The abuse allegedly began in 2001, and the women reported it in 2016 when they lived in Canada, according to court documents and trial testimony.

The women both testified to suffering with post-traumatic stress disorder today and said they had blocked out many details of the assaults. But through counseling, memory recovery and flashbacks, they could now recall the abuse and sexual assaults.

His defense attorney, Dominic Buttitta Jr., has argued the allegations against Gould are based on poorly trained psychotherapists who helped the women piece together tales of violent sexual abuse and has called it “bunk science.”

Some people who suffer trauma and live with PTSD may not remember every detail of the event or events as part of dissociation, a coping mechanism, said Shelley Pier, a licensed clinical social worker and therapist who has worked with patients experiencing trauma and with sexual abuse survivors.

Pier, testifying as an expert for the prosecution, said during a traumatic event, especially in a recurring traumatic event, the brain is flooded with chemicals that may keep the memory hidden, even years later, to protect the person.

During the traumatic event, such as a rape, she said a person may feel they leave their body or are floating above their body. That memory can be triggered “years later” and come back as flashbacks. It can make someone’s body feel like the trauma is happening all over again, Pier said.

“Years later, MRIs see changes in brain chemistry of people raped as children,” Pier said. “Most children [who are sexually assaulted] never say anything.”

She also said that 75% of sexual assault victims know their abuser. They often are hesitant to tell anyone for various reasons, including the fear of disrupting their lives and causing chaos, a reason many also recant stories of abuse. But, she said, the lie is oftentimes in the recantation.

Pier then spoke to the treatments used to treat trauma victims. When Assistant State’s Attorney Tyler Mikan asked if any of the treatments could implant a false memory, Pier said, “No, they cannot, and it would be highly unethical to implant memories. It can’t be done.”

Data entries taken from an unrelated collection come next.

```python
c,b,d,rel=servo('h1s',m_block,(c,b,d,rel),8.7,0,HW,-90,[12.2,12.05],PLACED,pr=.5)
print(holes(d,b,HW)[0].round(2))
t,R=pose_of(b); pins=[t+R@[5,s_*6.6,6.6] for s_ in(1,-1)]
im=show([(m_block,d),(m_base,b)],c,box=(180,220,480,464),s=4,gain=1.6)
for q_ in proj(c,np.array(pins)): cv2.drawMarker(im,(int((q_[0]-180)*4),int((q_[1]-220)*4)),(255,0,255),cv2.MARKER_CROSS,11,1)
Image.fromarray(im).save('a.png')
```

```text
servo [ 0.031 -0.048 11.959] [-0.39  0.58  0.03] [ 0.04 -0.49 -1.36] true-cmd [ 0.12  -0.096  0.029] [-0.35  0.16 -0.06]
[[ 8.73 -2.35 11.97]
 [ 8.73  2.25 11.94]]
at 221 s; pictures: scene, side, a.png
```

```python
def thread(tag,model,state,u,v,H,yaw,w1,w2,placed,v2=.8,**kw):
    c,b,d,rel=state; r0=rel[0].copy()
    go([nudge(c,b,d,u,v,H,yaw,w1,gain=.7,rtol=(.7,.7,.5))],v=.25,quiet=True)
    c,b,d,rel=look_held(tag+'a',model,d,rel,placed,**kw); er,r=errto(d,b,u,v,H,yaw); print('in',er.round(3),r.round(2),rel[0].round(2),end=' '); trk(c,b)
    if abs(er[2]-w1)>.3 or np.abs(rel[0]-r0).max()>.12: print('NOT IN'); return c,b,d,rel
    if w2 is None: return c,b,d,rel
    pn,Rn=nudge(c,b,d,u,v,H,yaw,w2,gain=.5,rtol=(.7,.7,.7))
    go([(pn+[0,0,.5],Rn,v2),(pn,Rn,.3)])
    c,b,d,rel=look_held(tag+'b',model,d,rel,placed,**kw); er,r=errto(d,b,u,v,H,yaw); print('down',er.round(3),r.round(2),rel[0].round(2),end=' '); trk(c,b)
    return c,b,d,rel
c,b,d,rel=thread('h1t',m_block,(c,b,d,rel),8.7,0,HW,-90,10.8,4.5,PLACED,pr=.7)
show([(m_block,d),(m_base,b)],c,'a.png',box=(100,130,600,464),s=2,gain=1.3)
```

It is “common” for trauma patients who have been sexually assaulted, children and adults, to “compartmentalize” those memories until later in life and then experience “flashbacks” and recall such memories “bit by bit,” Pier said. To retrieve an entire memory all at once “is too traumatic.”

Buttitta asked Pier if she was aware that there are people who make false allegations or have false memories of rape. She said she has never had anyone lie to her or recall a false memory.

Calling it “junk science,” Buttitta said there are trauma therapists who have lost their licenses because they relied on false memories.

She said when she is told of a recovered memory or flashback of rape, she believes “it to be true always.” Buttitta asked if she ever helped a patient “piece together their memories,” to which she said no, that would “be inappropriate.”

“We allow the patient to piece together their memories,” she said.

Buttitta called Robert Christopher Barden as an expert witness on recovered memory.

Barden testified that therapists are not properly trained in memory recovery and that techniques such as hypnosis, psychotherapy, improper and suggestive questions can change one’s memory and create false memories.

Theories of repressed memory and “so-called flashbacks” are “debunked repeatedly” and “not accepted by the science community at all,” he said.

Flashbacks, Barden said, are considered to be more like nightmares where what the people experience is not real. Flashbacks of abuse can develop from improper therapy or be the result of reading books or suggestive therapy.

Barden also referred to the practice of Bessel van der Kolk, whose work and belief in memory recovery in the 1980s he called “junk science.”

“If someone suggests a flashback is memory, that is malpractice,” Barden said. “Telling a patient a flashback is a memory, it’s just false, false information. It’s junk science.”